The outgoing chairwoman of the Ireland Fund has warned there is "no way" it can make up for the funding that will be lost when two major philanthropic funds close down.
Loretta Brennan Glucksman, who was honoured at the Rehab People of the Year awards, said there needed to be a greater culture of philanthropy in Ireland to make up for the shortfall when Atlantic Philanthropies and the One Foundation close in 2016.
Ms Brennan Glucksman is due to step down as chairwoman of the Ireland Fund at the end of the year. Since it was set up 1976, the Ireland Fund has donated $450 million (€338 million) to projects in both the Republic and the North.
Despite that, she said the Ireland Fund was “not in a position to take up the slack” in 2016, and hundreds of millions of euros are potentially at stake.
She urged the Government to look seriously at a proposal by Frank Flannery, chairman of the Forum on Philanthropy, which would be a structured way for tax exiles to contribute to Irish society. The proposal is due to be presented to Government shortly.
She acknowledged that tax exile was a "toxic term" but she said a proposal which would allow them to contribute directly to the Government and, at the same time, to a philanthropic fund had merit. It had been successful in Israel for the past 15 years.

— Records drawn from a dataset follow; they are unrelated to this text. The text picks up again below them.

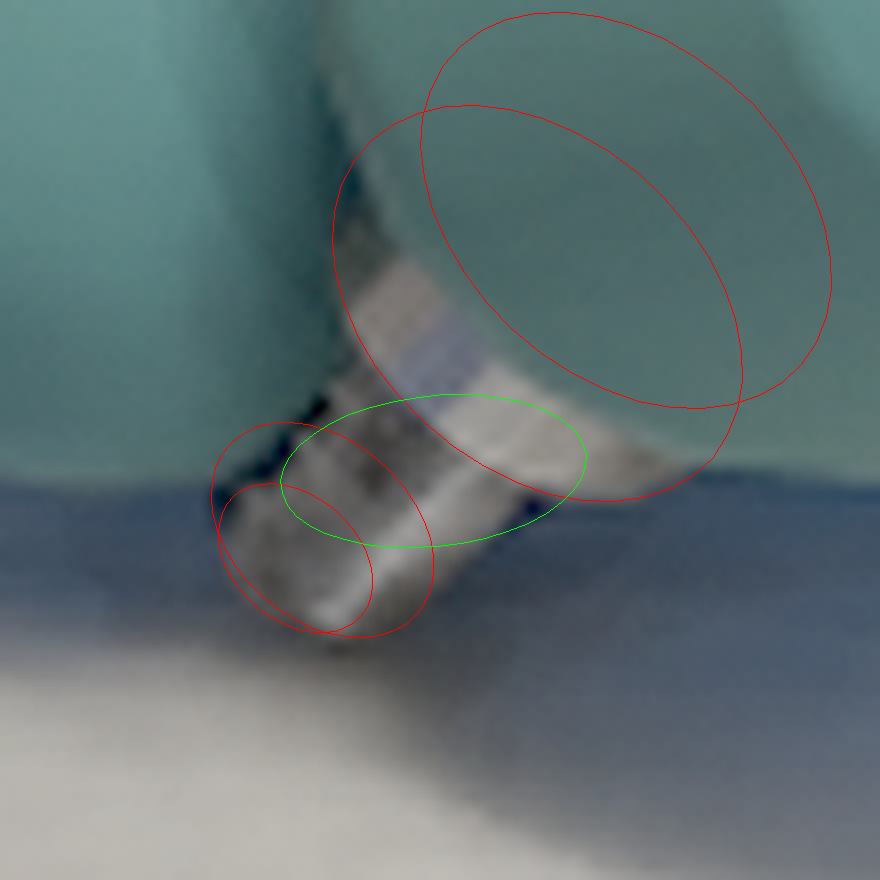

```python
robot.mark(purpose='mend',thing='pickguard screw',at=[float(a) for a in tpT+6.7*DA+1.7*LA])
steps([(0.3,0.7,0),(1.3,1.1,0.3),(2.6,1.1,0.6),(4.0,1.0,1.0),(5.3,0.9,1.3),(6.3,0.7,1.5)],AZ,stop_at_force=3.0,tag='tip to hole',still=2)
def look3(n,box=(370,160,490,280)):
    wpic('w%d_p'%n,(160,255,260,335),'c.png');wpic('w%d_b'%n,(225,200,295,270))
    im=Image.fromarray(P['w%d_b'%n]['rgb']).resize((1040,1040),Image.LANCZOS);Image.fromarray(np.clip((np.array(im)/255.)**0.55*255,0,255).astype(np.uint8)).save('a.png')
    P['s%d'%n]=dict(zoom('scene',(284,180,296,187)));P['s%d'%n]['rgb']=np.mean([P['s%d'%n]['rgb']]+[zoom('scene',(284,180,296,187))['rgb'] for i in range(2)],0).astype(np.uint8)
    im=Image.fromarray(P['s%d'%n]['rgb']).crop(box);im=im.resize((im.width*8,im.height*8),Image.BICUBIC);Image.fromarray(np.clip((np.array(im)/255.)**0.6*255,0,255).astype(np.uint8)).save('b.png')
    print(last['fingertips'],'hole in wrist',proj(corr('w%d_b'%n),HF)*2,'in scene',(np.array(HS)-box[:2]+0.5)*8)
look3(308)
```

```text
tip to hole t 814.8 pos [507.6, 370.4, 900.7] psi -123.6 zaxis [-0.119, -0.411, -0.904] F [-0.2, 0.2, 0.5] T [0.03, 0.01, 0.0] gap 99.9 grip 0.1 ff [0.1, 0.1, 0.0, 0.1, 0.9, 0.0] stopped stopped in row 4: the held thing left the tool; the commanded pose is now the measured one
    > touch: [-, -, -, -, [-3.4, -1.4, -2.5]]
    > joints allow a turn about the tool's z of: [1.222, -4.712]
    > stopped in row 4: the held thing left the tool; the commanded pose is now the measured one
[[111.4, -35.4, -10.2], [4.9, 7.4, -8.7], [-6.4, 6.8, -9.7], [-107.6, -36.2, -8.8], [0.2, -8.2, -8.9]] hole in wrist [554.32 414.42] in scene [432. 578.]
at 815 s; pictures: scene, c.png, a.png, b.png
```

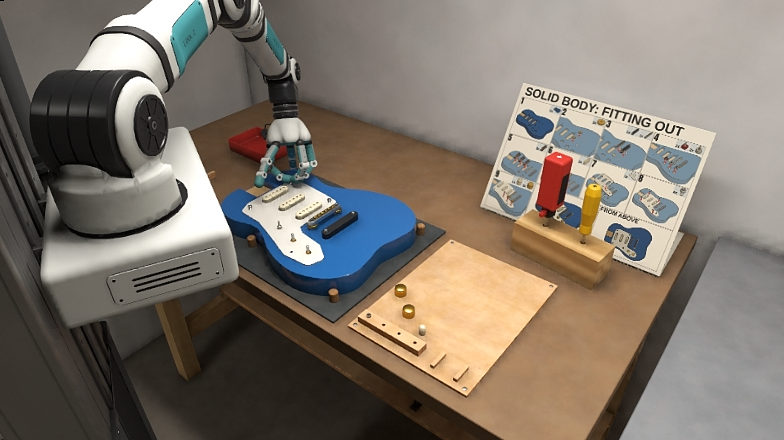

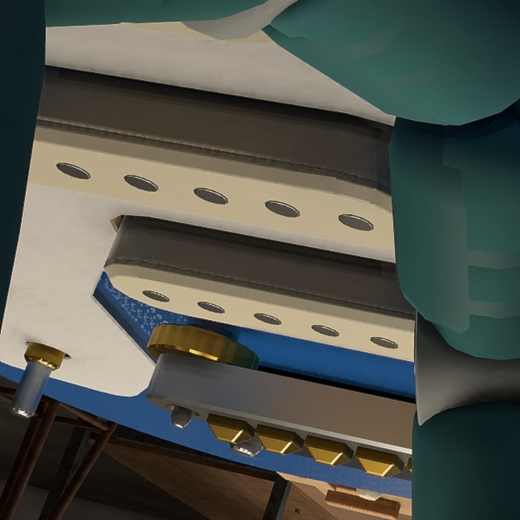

“This is a structured way that they can contribute and that the Government can count on,” she added. “It would be an assured income stream.”
She said she would prefer if tax exiles “pay their taxes as I do and the Government uses it”, but tax exiles lived abroad for business reasons.
She said philanthropy in Ireland was “on a trajectory” and would be regarded within five years as “a full partner in Ireland in areas that make a civil society. The Irish have been known around the world as most generous, but it was mostly sent away. The culture is changing to look at indigenous philanthropy to be a good thing.”